Claudio José Tozzi (São Paulo SP 1944). Pintor. É mestre em arquitetura pela Faculdade de Arquitetura e Urbanismo da Universidade de São Paulo - FAU-USP. Em suas primeiras obras, o artista revela a influência da arte pop, pelo uso de imagens retiradas dos meios de comunicação de massa, como na série de pinturas Bandido da Luz Vermelha (1967), na qual remete à linguagem das histórias em quadrinhos. O artista trabalha com temáticas políticas e urbanas, utilizando com freqüência novas técnicas em seus trabalhos, como a serigrafia. Em 1967, seu painel Guevara Vivo ou Morto, exposto no Salão Nacional de Arte Contemporânea, é destruído a machadadas por um grupo radical de extrema direita, sendo posteriormente restaurado pelo artista. Tozzi viaja a estudos para a Europa em 1969. A partir dessa data, seus trabalhos revelam uma maior preocupação com a elaboração formal e perdem o caráter panfletário que os caracterizava.

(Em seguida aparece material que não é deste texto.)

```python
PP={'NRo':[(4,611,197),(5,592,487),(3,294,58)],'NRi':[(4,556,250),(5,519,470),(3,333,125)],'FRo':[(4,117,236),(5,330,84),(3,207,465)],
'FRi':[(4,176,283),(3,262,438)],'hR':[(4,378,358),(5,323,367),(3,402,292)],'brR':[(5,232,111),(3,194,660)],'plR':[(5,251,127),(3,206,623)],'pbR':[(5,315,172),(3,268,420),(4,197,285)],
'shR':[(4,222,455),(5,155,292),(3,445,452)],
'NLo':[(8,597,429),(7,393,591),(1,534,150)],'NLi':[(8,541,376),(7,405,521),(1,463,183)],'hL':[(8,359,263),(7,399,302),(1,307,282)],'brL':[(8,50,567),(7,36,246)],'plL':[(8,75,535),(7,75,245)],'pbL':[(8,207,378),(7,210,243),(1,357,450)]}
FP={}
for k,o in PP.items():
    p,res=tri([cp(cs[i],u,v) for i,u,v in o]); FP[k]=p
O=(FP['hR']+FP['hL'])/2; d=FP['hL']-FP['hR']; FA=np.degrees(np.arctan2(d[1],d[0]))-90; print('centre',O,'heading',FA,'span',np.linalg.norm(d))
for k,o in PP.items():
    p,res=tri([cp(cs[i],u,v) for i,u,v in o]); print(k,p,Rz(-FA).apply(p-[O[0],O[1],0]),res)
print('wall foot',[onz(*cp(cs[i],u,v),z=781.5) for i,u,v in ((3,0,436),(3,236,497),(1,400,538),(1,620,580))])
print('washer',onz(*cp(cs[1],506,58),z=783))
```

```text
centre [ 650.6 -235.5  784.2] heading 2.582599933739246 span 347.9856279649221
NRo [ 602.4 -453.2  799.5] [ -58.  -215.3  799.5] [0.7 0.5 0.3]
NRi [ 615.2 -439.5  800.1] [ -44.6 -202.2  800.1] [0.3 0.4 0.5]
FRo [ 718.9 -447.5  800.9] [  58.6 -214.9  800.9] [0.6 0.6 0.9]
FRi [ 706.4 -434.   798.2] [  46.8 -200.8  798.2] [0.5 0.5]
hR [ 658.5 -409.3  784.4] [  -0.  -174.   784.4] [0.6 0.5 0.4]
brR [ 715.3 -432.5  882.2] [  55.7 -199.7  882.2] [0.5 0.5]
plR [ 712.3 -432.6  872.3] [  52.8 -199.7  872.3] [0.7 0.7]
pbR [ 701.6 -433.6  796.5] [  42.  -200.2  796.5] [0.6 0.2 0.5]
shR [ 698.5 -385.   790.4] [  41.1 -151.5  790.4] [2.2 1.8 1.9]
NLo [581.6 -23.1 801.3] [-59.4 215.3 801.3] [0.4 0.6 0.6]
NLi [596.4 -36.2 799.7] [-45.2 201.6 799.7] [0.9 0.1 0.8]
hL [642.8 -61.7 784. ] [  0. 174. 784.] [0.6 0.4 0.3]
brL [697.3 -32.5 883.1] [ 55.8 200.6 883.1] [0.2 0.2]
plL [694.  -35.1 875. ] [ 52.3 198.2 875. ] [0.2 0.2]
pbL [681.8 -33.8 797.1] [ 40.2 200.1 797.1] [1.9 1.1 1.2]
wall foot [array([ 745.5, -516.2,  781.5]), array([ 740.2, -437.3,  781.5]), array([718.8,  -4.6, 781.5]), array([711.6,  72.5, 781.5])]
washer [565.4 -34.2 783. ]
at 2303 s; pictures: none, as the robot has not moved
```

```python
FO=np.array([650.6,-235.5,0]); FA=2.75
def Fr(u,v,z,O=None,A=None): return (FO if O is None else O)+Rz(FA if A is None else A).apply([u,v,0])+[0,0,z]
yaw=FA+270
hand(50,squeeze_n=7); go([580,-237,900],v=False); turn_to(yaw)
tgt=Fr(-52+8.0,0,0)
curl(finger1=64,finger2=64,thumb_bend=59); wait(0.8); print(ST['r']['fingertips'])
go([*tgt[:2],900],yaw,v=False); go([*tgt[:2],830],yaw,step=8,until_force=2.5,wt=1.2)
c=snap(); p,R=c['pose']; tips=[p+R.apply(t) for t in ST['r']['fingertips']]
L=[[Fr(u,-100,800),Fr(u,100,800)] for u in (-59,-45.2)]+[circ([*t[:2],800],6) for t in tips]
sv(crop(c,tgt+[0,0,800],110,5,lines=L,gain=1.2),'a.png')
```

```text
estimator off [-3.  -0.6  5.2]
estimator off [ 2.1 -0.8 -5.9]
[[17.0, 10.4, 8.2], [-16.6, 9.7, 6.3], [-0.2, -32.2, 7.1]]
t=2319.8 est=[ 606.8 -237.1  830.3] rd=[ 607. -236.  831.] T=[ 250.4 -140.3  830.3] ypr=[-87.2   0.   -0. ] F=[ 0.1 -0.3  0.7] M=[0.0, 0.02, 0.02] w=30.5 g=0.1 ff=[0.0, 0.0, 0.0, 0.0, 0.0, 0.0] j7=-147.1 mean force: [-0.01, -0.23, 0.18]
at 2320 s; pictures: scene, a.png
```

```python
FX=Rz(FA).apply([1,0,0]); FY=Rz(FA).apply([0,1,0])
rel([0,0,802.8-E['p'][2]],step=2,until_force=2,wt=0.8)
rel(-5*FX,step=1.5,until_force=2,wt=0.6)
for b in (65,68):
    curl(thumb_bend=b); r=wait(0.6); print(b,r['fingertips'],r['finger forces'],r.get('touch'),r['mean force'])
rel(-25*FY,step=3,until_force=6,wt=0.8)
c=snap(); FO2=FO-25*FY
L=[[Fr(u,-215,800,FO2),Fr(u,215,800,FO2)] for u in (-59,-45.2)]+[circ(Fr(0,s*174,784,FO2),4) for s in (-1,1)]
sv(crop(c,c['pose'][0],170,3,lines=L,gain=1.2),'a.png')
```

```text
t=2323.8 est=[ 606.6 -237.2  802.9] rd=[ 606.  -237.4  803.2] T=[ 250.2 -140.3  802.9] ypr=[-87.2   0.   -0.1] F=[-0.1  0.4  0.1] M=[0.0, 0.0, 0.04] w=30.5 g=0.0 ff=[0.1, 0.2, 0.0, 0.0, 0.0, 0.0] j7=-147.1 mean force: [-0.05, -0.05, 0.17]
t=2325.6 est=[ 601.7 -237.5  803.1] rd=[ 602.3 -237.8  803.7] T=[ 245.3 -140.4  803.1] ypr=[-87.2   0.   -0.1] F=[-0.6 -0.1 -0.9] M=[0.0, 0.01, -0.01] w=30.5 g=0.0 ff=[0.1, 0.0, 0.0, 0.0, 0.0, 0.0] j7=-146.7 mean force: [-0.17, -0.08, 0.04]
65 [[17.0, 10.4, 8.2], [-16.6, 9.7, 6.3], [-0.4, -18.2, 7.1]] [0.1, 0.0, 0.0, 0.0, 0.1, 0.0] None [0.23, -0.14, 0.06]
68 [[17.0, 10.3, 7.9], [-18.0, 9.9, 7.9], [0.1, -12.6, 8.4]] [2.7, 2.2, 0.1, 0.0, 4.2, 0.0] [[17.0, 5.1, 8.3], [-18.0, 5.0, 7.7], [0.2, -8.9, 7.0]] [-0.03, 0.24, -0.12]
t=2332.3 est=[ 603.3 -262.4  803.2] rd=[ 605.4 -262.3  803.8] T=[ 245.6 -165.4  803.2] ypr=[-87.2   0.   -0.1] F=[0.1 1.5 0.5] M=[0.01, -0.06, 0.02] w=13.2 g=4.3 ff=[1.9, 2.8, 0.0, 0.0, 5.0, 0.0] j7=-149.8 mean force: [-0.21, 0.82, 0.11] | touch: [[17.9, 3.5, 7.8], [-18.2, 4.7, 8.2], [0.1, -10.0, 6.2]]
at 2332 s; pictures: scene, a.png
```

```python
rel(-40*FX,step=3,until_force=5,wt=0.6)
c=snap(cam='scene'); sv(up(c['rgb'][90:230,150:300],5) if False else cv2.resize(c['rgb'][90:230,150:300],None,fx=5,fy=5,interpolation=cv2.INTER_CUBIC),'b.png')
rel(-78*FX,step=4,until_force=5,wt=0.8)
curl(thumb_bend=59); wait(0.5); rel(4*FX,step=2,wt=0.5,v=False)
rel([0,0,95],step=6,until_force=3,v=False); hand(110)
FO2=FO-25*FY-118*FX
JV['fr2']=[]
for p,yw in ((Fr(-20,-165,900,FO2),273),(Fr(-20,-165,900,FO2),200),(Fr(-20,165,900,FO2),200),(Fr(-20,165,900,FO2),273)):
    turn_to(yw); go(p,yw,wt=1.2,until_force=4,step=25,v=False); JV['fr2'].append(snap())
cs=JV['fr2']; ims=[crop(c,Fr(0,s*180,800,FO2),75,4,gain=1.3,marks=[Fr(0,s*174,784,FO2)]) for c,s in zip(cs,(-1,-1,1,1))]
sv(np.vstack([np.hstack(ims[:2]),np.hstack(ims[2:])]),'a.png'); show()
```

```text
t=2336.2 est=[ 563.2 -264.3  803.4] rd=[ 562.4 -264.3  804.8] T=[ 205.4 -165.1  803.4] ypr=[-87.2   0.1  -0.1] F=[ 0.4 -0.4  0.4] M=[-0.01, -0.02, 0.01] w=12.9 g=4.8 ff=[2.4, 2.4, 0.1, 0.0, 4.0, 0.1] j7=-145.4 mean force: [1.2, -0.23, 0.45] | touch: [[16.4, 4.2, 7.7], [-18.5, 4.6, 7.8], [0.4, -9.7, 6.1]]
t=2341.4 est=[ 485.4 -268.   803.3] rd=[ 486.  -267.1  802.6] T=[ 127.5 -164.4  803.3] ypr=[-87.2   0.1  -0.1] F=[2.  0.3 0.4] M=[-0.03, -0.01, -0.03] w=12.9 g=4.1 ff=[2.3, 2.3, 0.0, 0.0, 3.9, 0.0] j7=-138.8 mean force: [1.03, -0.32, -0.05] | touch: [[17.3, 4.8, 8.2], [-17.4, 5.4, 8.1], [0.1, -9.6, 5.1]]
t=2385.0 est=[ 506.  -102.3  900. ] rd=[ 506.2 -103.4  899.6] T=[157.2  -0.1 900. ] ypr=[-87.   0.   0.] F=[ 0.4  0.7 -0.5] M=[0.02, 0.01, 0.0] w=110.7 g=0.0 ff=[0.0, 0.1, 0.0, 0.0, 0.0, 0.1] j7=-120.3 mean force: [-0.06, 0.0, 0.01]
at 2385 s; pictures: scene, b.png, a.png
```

Começa a desenvolver pesquisas cromáticas na década de 1970. Nos anos 80, sua produção abre-se a novas temáticas figurativas, como é possível observar nas séries dos papagaios e dos coqueirais. Apresenta também a tendência à geometrização das formas. Na realização dos quadros utiliza um rolo de borracha de superfície reticulada, o que agrega novos aspectos às suas obras, como textura e volumetria. Passa a realizar trabalhos abstratos, nos quais explora efeitos luminosos e cromáticos. Cria painéis para espaços públicos de São Paulo, como Zebra, colocado na lateral de um prédio da Praça da República e outros ainda na Estação Sé do Metrô, em 1979, na Estação Barra Funda do Metrô, em 1989, no edifício da Cultura Inglesa, em 1995; e no Rio de Janeiro, na Estação Maracanã do Metrô Rio, em 1998.